STS-34 Atlantis (October 18–23, 1989) launched from the Kennedy Space Center in Florida, and landed at Edwards Air Force Base in California. During the mission, the crew deployed the Galileo probe to explore Jupiter, operated the Shuttle Solar Backscatter Ultraviolet Instrument (SSBUV) to map atmospheric ozone, conducted several medical experiments, and numerous scientific experiments. Mission objectives were accomplished in 79 orbits of the Earth, traveling 1.8 million miles in 119 hours and 41 minutes.

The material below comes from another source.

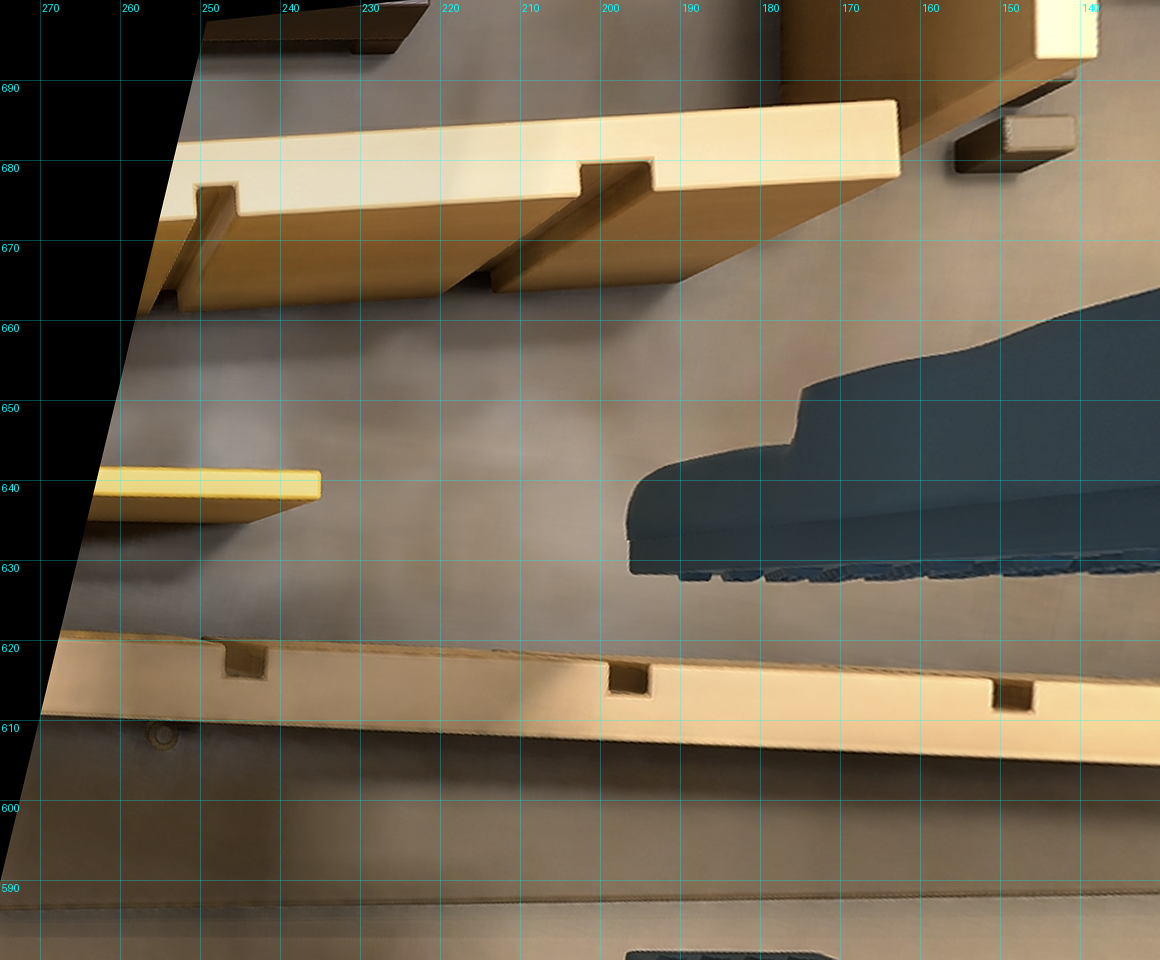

STS-50 Columbia (June 25, 1992 – July 9, 1992) launched and landed at the Kennedy Space Center in Florida. STS-50 was the first flight of the United States Microgravity Laboratory and the first Extended Duration Orbiter flight. Over a two-week period, the crew conducted scientific experiments involving crystal growth, fluid physics, fluid dynamics, biological science, and combustion science. Mission objectives were accomplished in 221 orbits of the Earth, traveling 5.7 million miles in 331 hours 30 seconds and 4 minutes in space.

STS-71 Atlantis (June 27 – July 7, 1995) launched from the Kennedy Space Center with a seven-member crew and returned there with an eight-member crew. STS-71 was the first Space Shuttle mission to dock with the Russian Space Station Mir, and involved an exchange of crews. The Atlantis Space Shuttle was modified to carry a docking system compatible with the Russian Mir Space Station. It also carried a Spacelab module in the payload bay in which the crew performed various life sciences experiments and data collections. Mission accomplished in 153 orbits of the Earth, traveling 4.1 million miles in 235 hours and 23 minutes.